Assuming that an empty capacitor is charged with the charges on the other side of wires and then disconnected. If this process is repeated by empty capacitors multiple times so that potential difference between wires get close to zero, what will happen to charge formation in the wires? (There are images at the bottom of this post of what I imagine)

  1. Do charges close to the electric fields get less dense? Do they move at all (images 2 to 7)?
  2. If the charges close to the electric field do not move, what will happen on wire edges? How can this be connected to the rule of zero electric field in a conductor?
  3. If the charges close to the electric field get less dense, is it possible to shortcut the two wires and recharge the wire edges (images 8-11)?
  4. If it is possible, then will the charge density be less than initial step (not discharged by capacitors) or it'll be the same as initial step?
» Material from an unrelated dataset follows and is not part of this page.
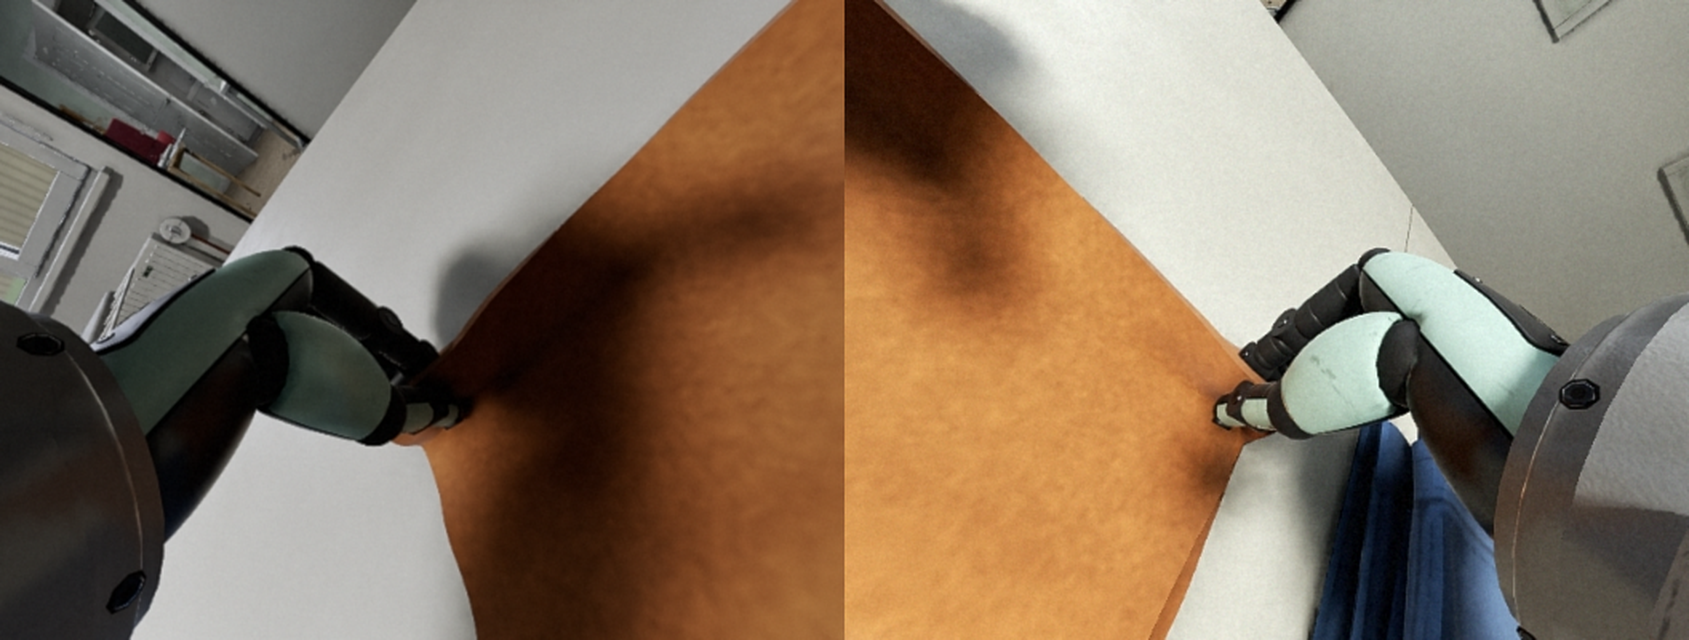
I did a very simple test but I found this logic to be false, however, my electric field surely was not strong enough to maybe fill the wire edge to make charges stack farther than wire edge. What I inferred was that electric charges stick so hard close to the electric field and there is no charge built up in the wires to be shortcut. Or at least shortcut does not work even when I get sure that there is no more charge to store on an empty capacitor by the wires.

  1. Assuming that the electric field is very strong and wire be narrow, will all charges stack on the edge or they may stack a bit farther to the electric field because of high charge density on wire edge (image 1)? What about when potential of wires are consumed (image 7)?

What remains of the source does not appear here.